Non solo le preoccupazioni per il “crescente rischio” di ritardi nell’attuazione del Pnrr. Nel country report sull’Italia pubblicato mercoledì insieme alle raccomandazioni Paese lo staff della direzione generale Affari economici della Commissione europea mette nel mirino le decisioni del governo Meloni sul fronte fiscale, i continui rinvii sulle concessioni balneari e le proposte sull’autonomia differenziata. Per quest’ultima arriva la bocciatura più pesante: la delega firmata da Roberto Calderoli “rischia di mettere a repentaglio la capacità del governo di indirizzare la spesa pubblica” e la possibilità di “fornire gli stessi livelli essenziali di servizi in regioni storicamente a bassa spesa, anche per la mancanza di un meccanismo perequativo“. Aspetti che si tradurrebbero in “un impatto negativo sulla qualità delle finanze pubbliche italiane e sulle disparità regionali“. Un giudizio non sorprendente: le perplessità ricalcano quelle espresse dal Servizio bilancio del Senato nell’analisi – poi derubricata a “nota provvisoria e non verificata” – che la settimana scorsa ha alimentato gli attacchi delle opposizioni e fatto emergere chiare divisioni interne alla maggioranza.

Tornando al fisco, i funzionari rilevano che l’ampliamento della flat tax agli autonomi con redditi fino a 85mila euro e la tassa piatta incrementale introdotte con la legge di Bilancio non solo “suscitano preoccupazioni in termini di equità ed efficienza del sistema” perché “riducono l’effetto redistributivo, implicano livelli di tassazione diversi tra categorie di contribuenti e creano disincentivi alla crescita delle attività” ma, andando a braccetto con uno sconto sui contributi previdenziali, comportano pure un problema di lungo periodo per “la sostenibilità del sistema di welfare“. E la delega fiscale, che prevede nel medio periodo una flat tax generalizzata sui redditi delle persone fisiche già definita “poco realistica” da Bankitalia, peggiora le cose perché potrebbe “ostacolare la progressività“. Secondo i tecnici europei una linea d’azione efficace dovrebbe seguire tutt’altra impostazione, quella predicata da anni: spostare la tassazione dal lavoro ad altre fonti di gettito meno dannose per la crescita. Come le tasse su donazioni e eredità e quella sulle prime case, che l’Italia ha azzerato un decennio fa. La Commissione nelle raccomandazioni del 2021 aveva poi chiesto di allineare i valori catastali a quelli di mercato e ridurre i sussidi dannosi per l’ambiente insieme agli altri (più o meno settoriali) incentivi fiscali, ma non registra “alcun progresso” su quei fronti.
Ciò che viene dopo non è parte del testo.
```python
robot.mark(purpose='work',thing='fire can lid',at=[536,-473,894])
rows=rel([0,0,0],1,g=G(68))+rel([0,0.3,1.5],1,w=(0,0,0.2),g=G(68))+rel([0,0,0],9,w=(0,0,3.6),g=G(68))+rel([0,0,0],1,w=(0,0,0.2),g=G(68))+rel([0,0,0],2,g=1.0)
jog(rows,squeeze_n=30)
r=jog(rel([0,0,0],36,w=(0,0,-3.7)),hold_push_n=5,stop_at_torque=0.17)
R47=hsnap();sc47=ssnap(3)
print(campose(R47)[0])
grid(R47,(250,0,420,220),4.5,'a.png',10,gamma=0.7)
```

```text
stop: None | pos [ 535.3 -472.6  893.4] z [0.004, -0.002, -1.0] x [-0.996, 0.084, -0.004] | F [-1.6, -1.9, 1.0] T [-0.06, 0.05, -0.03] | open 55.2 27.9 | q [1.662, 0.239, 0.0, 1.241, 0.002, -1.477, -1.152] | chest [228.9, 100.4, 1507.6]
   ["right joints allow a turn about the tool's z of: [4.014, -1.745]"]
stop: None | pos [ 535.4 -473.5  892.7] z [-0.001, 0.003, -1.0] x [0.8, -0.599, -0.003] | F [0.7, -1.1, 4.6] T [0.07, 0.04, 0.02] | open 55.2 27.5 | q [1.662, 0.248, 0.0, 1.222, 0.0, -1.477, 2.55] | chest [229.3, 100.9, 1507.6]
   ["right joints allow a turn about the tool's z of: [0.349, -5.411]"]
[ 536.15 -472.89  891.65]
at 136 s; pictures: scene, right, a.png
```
Lo staff arriva anche a suggerire una possibile riforma neutrale dal punto di vista degli introiti per lo Stato e ne misura gli effetti utilizzando il sistema di simulazione Euromod: si tratterebbe di aumentare l’aliquota sui redditi più alti dal 43 al 49% e finanziare con il ricavato un aumento del credito d’imposta per il primo, secondo e terzo scaglione di reddito. Questo “ridurrebbe in maniera considerevole il gap rispetto alla media europea a circa 1 punto percentuale” e “il cuneo fiscale per i contribuenti che hanno salari pari a due terzi della media calerebbe di un punto sotto la media europea“. Come effetto collaterale, “la povertà calerebbe dell’1% e la disuguaglianza dell’1,2%” e la partecipazione al lavoro aumenterebbe. Ma il governo ha scelto di andare in direzione opposta, come dimostra da ultimo l’intenzione di ridurre il superbollo sulle auto più potenti e abrogare o rivedere l’imposta sulle transazioni finanziarie.
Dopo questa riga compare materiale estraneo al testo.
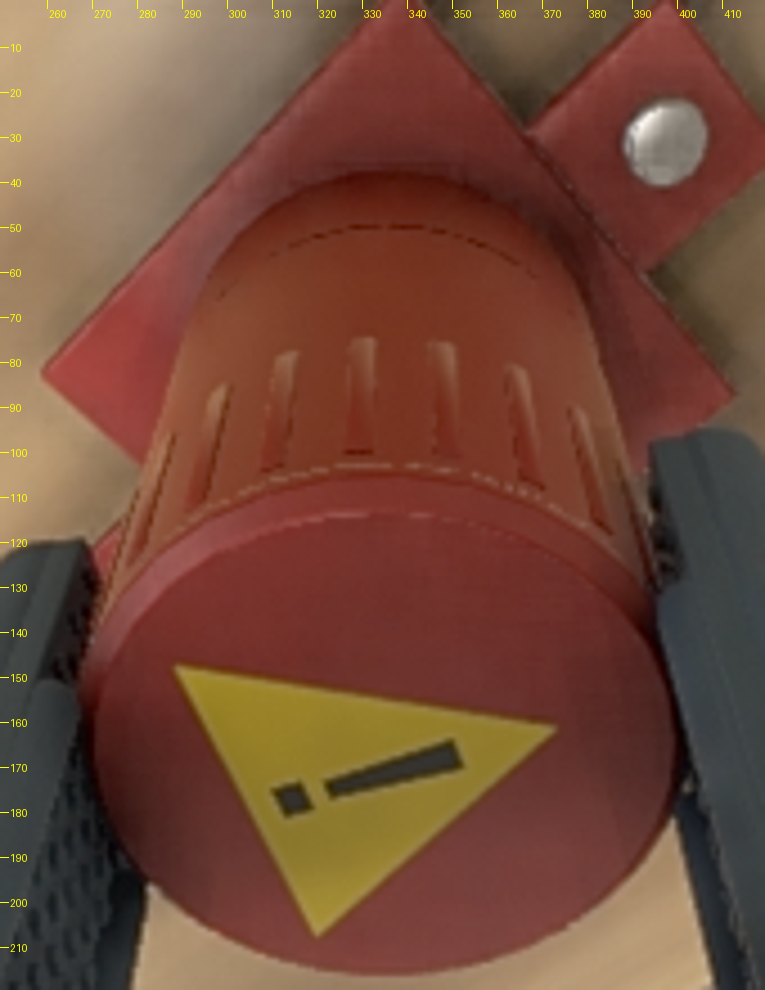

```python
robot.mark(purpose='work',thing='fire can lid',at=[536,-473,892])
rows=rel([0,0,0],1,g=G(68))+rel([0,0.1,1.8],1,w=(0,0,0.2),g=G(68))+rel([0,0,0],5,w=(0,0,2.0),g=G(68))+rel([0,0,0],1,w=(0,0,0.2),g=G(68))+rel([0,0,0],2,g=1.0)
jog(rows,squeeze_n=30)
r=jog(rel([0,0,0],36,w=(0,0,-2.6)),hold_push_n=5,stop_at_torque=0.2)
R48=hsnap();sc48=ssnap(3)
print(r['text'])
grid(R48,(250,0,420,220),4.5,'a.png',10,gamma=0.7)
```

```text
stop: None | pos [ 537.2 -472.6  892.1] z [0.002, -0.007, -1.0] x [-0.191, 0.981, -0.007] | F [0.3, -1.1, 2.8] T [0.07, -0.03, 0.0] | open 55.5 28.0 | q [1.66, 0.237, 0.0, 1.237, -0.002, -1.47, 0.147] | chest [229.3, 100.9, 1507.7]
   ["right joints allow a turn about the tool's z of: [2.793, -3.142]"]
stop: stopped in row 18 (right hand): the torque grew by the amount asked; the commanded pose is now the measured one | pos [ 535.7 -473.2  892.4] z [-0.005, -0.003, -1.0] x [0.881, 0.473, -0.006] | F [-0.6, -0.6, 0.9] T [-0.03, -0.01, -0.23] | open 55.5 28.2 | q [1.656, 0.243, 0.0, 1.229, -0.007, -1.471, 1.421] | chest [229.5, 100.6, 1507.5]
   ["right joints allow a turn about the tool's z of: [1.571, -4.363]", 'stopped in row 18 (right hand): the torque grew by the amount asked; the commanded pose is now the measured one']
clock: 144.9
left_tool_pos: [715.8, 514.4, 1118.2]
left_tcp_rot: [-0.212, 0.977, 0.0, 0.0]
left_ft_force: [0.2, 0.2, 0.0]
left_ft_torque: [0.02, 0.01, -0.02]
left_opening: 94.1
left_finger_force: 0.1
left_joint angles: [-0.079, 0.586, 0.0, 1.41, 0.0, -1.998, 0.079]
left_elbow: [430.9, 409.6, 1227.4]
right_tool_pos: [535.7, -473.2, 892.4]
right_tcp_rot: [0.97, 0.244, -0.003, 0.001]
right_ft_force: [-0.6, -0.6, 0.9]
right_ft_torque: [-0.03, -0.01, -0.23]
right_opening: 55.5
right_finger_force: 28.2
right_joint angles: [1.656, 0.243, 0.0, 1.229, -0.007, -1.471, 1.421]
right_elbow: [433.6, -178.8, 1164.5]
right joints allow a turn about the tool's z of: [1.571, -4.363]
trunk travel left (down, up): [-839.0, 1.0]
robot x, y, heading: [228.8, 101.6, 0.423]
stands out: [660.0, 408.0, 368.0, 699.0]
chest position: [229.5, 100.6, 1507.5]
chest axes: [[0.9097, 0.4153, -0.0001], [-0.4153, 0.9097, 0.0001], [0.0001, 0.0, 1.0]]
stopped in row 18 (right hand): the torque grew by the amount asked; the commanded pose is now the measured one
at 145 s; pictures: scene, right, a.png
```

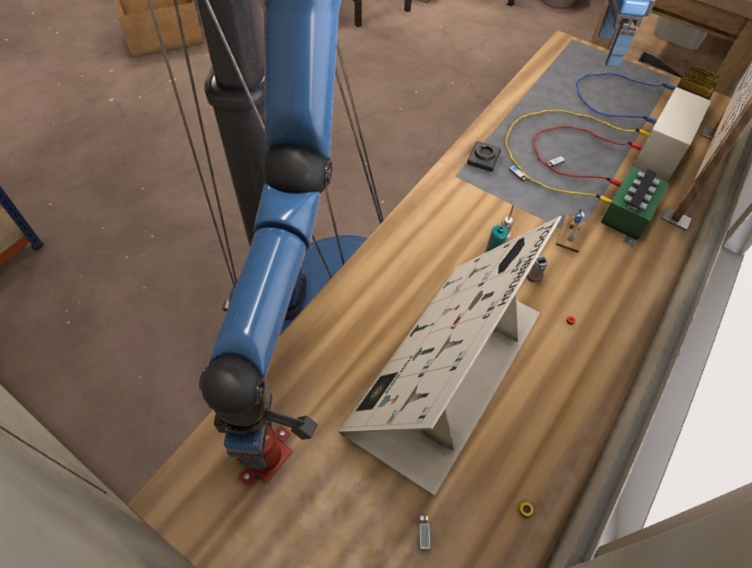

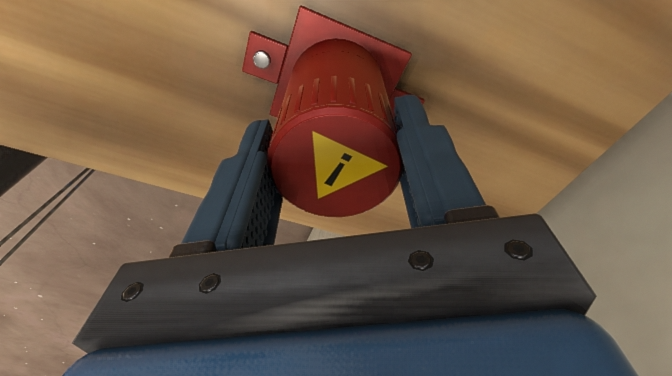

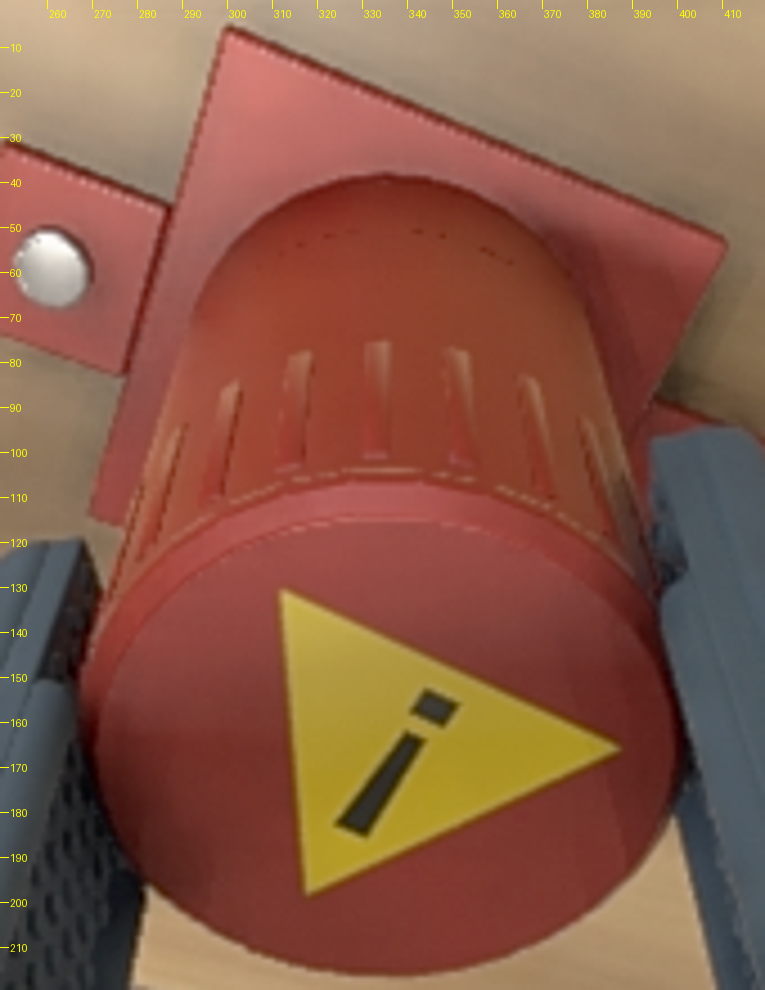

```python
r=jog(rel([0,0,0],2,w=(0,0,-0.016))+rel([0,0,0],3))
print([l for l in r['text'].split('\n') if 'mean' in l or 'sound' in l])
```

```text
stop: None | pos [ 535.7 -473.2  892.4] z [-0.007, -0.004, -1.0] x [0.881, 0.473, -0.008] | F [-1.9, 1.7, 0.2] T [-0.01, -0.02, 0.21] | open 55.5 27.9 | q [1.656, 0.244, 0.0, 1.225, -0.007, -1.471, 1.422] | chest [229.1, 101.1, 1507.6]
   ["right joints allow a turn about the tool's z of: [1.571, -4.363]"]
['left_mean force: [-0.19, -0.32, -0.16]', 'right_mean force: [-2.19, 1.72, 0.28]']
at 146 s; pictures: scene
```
Per quanto riguarda le spiagge, “i continui ritardi nell’implementazione di procedure competitive efficaci per l’assegnazione di licenze per la gestione di strutture marittime, lacustri e fluviali per il tempo libero e il turismo rimangono una fonte di preoccupazione e comportano una significativa perdita di entrate“. Sebbene la legge annuale sulla concorrenza 2021 avesse “posto i presupposti per una riforma del settore, sono state introdotte successive iniziative legislative che hanno concesso ulteriori proroghe dei contratti in essere, ostacolando così l’avanzamento”. Una mossa già censurata dal presidente della Repubblica Sergio Mattarella, che ha evidenziato “profili di incompatibilità con il diritto europeo – l’Italia è già sotto procedura di infrazione – e “con decisioni giurisdizionali definitive“. Quelle del Consiglio di Stato, che ha sancito come le concessioni in essere resteranno valide solo fino al 31 dicembre di quest’anno e dal giorno successivo non ci sarà alcuna possibilità di proroga ulteriore: quella inserita nel Milleproroghe dalla maggioranza sarà quindi inapplicabile e tutte le concessioni in essere dovranno
considerarsi prive di effetto. Con risultati potenzialmente dirompenti per l’intero sistema.